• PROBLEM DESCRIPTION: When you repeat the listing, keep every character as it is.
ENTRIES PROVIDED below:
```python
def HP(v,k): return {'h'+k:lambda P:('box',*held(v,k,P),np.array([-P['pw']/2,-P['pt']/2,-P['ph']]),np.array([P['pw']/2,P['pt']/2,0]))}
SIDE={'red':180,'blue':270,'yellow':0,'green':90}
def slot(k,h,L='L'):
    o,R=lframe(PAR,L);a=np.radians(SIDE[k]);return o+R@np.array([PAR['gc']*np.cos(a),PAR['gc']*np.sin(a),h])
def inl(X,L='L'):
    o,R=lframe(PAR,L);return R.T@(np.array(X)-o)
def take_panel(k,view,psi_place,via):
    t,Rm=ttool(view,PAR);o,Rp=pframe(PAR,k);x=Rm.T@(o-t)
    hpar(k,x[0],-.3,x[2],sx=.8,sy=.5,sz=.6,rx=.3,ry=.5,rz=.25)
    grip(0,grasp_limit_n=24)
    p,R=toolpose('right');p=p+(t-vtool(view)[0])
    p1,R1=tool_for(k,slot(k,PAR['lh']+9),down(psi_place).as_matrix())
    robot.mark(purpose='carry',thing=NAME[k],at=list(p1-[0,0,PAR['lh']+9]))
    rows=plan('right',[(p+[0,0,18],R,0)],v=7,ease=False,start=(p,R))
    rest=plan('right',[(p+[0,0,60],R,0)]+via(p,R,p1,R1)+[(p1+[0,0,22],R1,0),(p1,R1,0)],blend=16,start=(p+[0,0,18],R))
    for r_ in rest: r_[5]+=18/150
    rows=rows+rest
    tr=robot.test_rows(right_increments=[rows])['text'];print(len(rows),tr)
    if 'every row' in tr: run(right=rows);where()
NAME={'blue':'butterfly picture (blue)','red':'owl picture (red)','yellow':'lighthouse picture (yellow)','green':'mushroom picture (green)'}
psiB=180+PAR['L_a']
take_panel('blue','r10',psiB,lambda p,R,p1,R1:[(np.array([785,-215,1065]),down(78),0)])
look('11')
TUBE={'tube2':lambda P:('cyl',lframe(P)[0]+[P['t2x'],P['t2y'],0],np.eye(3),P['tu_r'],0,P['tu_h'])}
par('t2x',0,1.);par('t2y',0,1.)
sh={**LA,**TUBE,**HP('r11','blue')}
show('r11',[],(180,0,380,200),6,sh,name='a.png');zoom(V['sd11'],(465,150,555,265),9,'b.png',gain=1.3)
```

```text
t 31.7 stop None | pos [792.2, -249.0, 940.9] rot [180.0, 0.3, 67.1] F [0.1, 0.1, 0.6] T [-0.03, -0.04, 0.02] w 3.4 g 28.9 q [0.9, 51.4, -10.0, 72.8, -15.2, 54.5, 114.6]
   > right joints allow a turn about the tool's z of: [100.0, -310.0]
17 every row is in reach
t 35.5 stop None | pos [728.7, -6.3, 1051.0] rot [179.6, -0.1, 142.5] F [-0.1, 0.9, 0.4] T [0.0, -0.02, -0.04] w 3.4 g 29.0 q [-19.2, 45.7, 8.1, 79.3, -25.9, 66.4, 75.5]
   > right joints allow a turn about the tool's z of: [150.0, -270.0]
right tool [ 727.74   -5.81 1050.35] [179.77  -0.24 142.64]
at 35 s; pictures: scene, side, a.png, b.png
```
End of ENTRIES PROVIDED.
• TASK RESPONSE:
```python
def HP(v,k): return {'h'+k:lambda P:('box',*held(v,k,P),np.array([-P['pw']/2,-P['pt']/2,-P['ph']]),np.array([P['pw']/2,P['pt']/2,0]))}
SIDE={'red':180,'blue':270,'yellow':0,'green':90}
def slot(k,h,L='L'):
    o,R=lframe(PAR,L);a=np.radians(SIDE[k]);return o+R@np.array([PAR['gc']*np.cos(a),PAR['gc']*np.sin(a),h])
def inl(X,L='L'):
    o,R=lframe(PAR,L);return R.T@(np.array(X)-o)
def take_panel(k,view,psi_place,via):
    t,Rm=ttool(view,PAR);o,Rp=pframe(PAR,k);x=Rm.T@(o-t)
    hpar(k,x[0],-.3,x[2],sx=.8,sy=.5,sz=.6,rx=.3,ry=.5,rz=.25)
    grip(0,grasp_limit_n=24)
    p,R=toolpose('right');p=p+(t-vtool(view)[0])
    p1,R1=tool_for(k,slot(k,PAR['lh']+9),down(psi_place).as_matrix())
    robot.mark(purpose='carry',thing=NAME[k],at=list(p1-[0,0,PAR['lh']+9]))
    rows=plan('right',[(p+[0,0,18],R,0)],v=7,ease=False,start=(p,R))
    rest=plan('right',[(p+[0,0,60],R,0)]+via(p,R,p1,R1)+[(p1+[0,0,22],R1,0),(p1,R1,0)],blend=16,start=(p+[0,0,18],R))
    for r_ in rest: r_[5]+=18/150
    rows=rows+rest
    tr=robot.test_rows(right_increments=[rows])['text'];print(len(rows),tr)
    if 'every row' in tr: run(right=rows);where()
NAME={'blue':'butterfly picture (blue)','red':'owl picture (red)','yellow':'lighthouse picture (yellow)','green':'mushroom picture (green)'}
psiB=180+PAR['L_a']
take_panel('blue','r10',psiB,lambda p,R,p1,R1:[(np.array([785,-215,1065]),down(78),0)])
look('11')
TUBE={'tube2':lambda P:('cyl',lframe(P)[0]+[P['t2x'],P['t2y'],0],np.eye(3),P['tu_r'],0,P['tu_h'])}
par('t2x',0,1.);par('t2y',0,1.)
sh={**LA,**TUBE,**HP('r11','blue')}
show('r11',[],(180,0,380,200),6,sh,name='a.png');zoom(V['sd11'],(465,150,555,265),9,'b.png',gain=1.3)
```

```text
t 31.7 stop None | pos [792.2, -249.0, 940.9] rot [180.0, 0.3, 67.1] F [0.1, 0.1, 0.6] T [-0.03, -0.04, 0.02] w 3.4 g 28.9 q [0.9, 51.4, -10.0, 72.8, -15.2, 54.5, 114.6]
   > right joints allow a turn about the tool's z of: [100.0, -310.0]
17 every row is in reach
t 35.5 stop None | pos [728.7, -6.3, 1051.0] rot [179.6, -0.1, 142.5] F [-0.1, 0.9, 0.4] T [0.0, -0.02, -0.04] w 3.4 g 29.0 q [-19.2, 45.7, 8.1, 79.3, -25.9, 66.4, 75.5]
   > right joints allow a turn about the tool's z of: [150.0, -270.0]
right tool [ 727.74   -5.81 1050.35] [179.77  -0.24 142.64]
at 35 s; pictures: scene, side, a.png, b.png
```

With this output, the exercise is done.